FROM SEMINARS IN ARTHRITIS AND RHEUMATISM

A majority of studies of patients with rheumatoid arthritis that have collected data on rheumatoid factor status and response to treatment indicate that positivity for the autoantibody predicts response to rituximab and tocilizumab but not abatacept, according to a systematic review and meta-analysis.

The association of rheumatoid factor (RF) and response to certain biologics is disputed, and the findings have been contradictory. Meanwhile, there’s considerable heterogeneity in patient response to biologics: While some don’t benefit from a certain biologic, they do well on a different one, Dr. Jose Ramon Maneiro of Complejo Hospitalario Universitario de Santiago de Compostela, Santiago, Spain, and his colleagues wrote in their report.

The investigators set out to summarize the available evidence for how well RF positivity predicts response to rituximab, tocilizumab, and abatacept. They searched Medline, Embase, and the Cochrane Library for studies published between 2000 and 2011 in English, Spanish, French, Italian, or Portuguese, as well as online abstracts from the European League Against Rheumatism (EULAR) and the American College of Rheumatology (ACR) congresses from the same time period. The search resulted in more than 3,600 references and abstracts, from which they carefully selected 23 studies representing data from more than 5,800 patients (Semin. Arthritis Rheum. 2013 Jan. 3 [doi: 10.1016/j.semarthrit.2012.11.007]).

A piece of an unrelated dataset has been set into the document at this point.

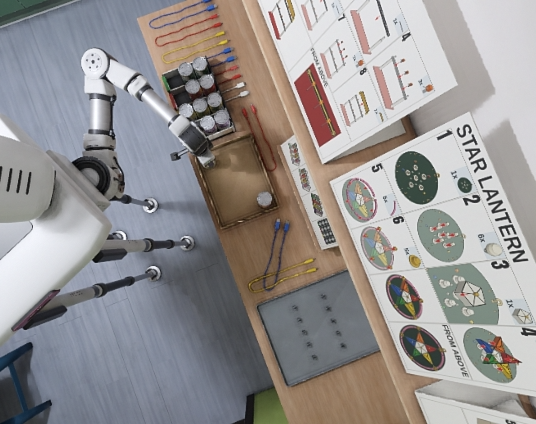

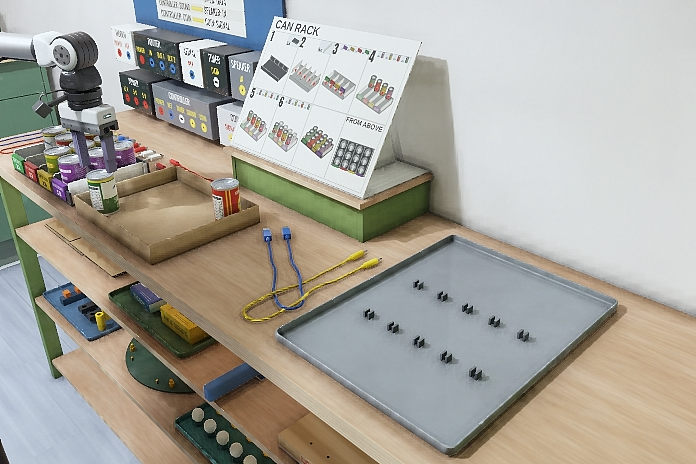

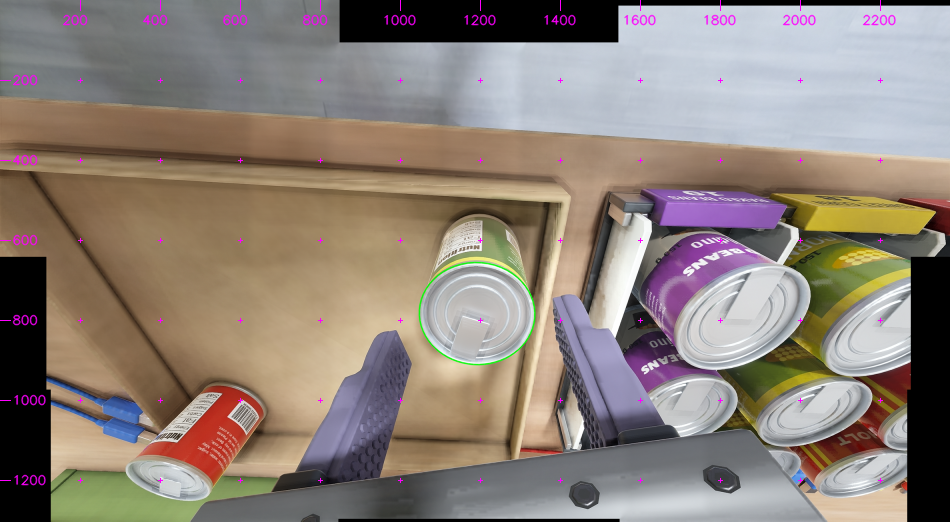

The researchers identified 14 studies on rituximab involving about 2,100 patients. In 11 studies that analyzed IgM RF status, 6 reported a significant association between IgM RF positivity and clinical response, including 1 that found a significant association with a titer greater than 30 IU/L but not greater than 20 IU/L. IgA RF status was significantly associated with clinical response in one study, while two other studies reported that IgG RF and IgA RF titers were significantly associated with clinical response. In six studies that used EULAR response criteria, patients with IgM RF positivity had significantly greater odds for meeting the response criteria than did those who were IgM RF negative (odds ratio, 3.52). Assessments of ACR response criteria found that RF positivity resulted in greater odds for an ACR20 response to rituximab in three studies (OR, 1.95) and an ACR50 response in three studies (OR, 5.38).

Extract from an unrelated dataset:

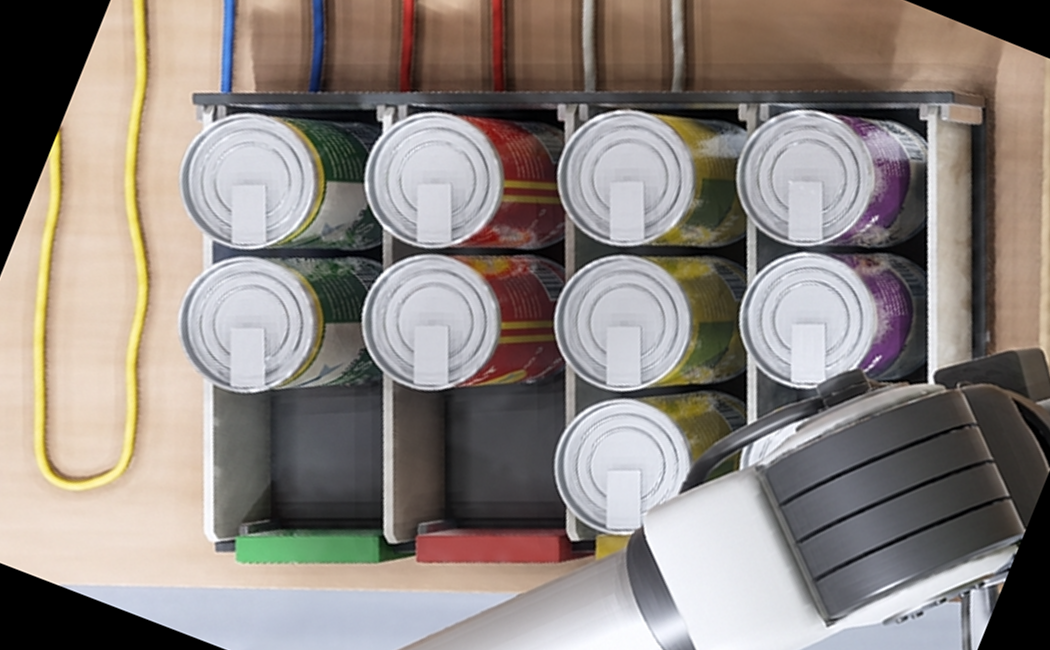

In four studies on tocilizumab, two indicated no relationship between RF status and response to the drug, whereas one report that analyzed data from three clinical trials found a significant association between RF status and ACR20 response. Another study found that the titer of IgM RF could predict Clinical Disease Activity Index. Overall, a meta-analysis of three studies found that RF positivity was significantly associated with greater odds for an ACR20 response (OR, 1.51).

A post hoc analysis of efficacy data from three clinical trials of abatacept showed no association between RF positivity and response to the drug. However, one observational study reported an association.

The review had several limitations, the authors noted. The meta-analysis aggregated results from clinical trials and observational studies, but none of the clinical trials was designed to test the studied association. Also, in observational studies there is a potential for bias from unmeasured confounding factors. In addition, the quality of the studies was low, the authors reported.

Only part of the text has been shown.